The correct values are calculated in the 64-bit case, which is all that matters
in this if-branch.
Reported-by: Øyvind A. Holm <sunny@sunbase.org>
Signed-off-by: Rene Scharfe <rene.scharfe@lsrfire.ath.cx>
Acked-by: Thomas Rast <trast@student.ethz.ch>
Signed-off-by: Junio C Hamano <gitster@pobox.com>
Import macro REPEAT_BYTE from Linux (arch/x86/include/asm/word-at-a-time.h)

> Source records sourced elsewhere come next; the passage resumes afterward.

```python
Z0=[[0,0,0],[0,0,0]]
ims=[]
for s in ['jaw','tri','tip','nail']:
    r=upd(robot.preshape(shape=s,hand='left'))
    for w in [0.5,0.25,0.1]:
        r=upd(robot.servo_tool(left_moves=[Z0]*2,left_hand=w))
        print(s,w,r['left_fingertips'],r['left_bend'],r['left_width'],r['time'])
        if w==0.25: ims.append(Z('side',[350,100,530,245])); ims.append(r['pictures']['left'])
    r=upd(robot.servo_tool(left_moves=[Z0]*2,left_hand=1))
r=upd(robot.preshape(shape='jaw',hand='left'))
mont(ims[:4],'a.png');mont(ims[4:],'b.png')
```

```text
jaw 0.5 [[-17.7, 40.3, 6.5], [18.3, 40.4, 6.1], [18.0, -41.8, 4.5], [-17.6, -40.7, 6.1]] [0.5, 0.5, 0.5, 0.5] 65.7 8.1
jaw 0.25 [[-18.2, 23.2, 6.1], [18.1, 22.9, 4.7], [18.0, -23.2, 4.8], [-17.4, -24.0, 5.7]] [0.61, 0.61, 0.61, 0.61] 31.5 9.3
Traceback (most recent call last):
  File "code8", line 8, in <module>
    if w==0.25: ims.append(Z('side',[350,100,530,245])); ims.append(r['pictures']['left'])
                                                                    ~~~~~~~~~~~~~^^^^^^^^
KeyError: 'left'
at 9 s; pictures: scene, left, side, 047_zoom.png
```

to avoid 64-bit integer literals, which cause some 32-bit compilers to
print warnings.
Reported-by: Øyvind A. Holm <sunny@sunbase.org>
Signed-off-by: Rene Scharfe <rene.scharfe@lsrfire.ath.cx>
Signed-off-by: Junio C Hamano <gitster@pobox.com>
The search_ref_dir() function is about looking up an existing ref_entry in
a sorted array of ref_entry stored in dir->entries, but it still allocates
a new ref_entry and frees it before returning. This is only because the
call to bsearch(3) was coded in a suboptimal way. Unlike the comparison
function given to qsort(3), the first parameter to its comparison function
does not need to point at an object that is shaped like an element in the
array.
Introduce a new comparison function that takes a counted string as the key
and an element in an array of ref_entry and give it to bsearch(), so that
we do not have to allocate a new ref_entry that we will never return to
the caller anyway.
Signed-off-by: Junio C Hamano <gitster@pobox.com>
Convert the parameter subdirname of search_for_subdir() to a
length-limted string and then simply pass the interesting slice of the
refname from find_containing_dir(), thereby avoiding to duplicate the
string.
Signed-off-by: Rene Scharfe <rene.scharfe@lsrfire.ath.cx>
Signed-off-by: Junio C Hamano <gitster@pobox.com>
We have a list of refs that we want to compare against the
"match" array. The current code searches the match list
linearly, giving quadratic behavior over the number of refs
when you want to fetch all of them.
Instead, we can compare the lists as we go, giving us linear
behavior.
Signed-off-by: Jeff King <peff@peff.net>
Signed-off-by: Junio C Hamano <gitster@pobox.com>
Having the list sorted means we can avoid some quadratic
algorithms when comparing lists.
These should typically be sorted already, but they do come
from the remote, so let's be extra careful. Our ref-sorting
implementation does a mergesort, so we do not have to care
about performance degrading in the common case that the list
is already sorted.
Signed-off-by: Jeff King <peff@peff.net>
Signed-off-by: Junio C Hamano <gitster@pobox.com>
Since we store lists of refs as linked lists, we can use
llist_mergesort to efficiently sort them.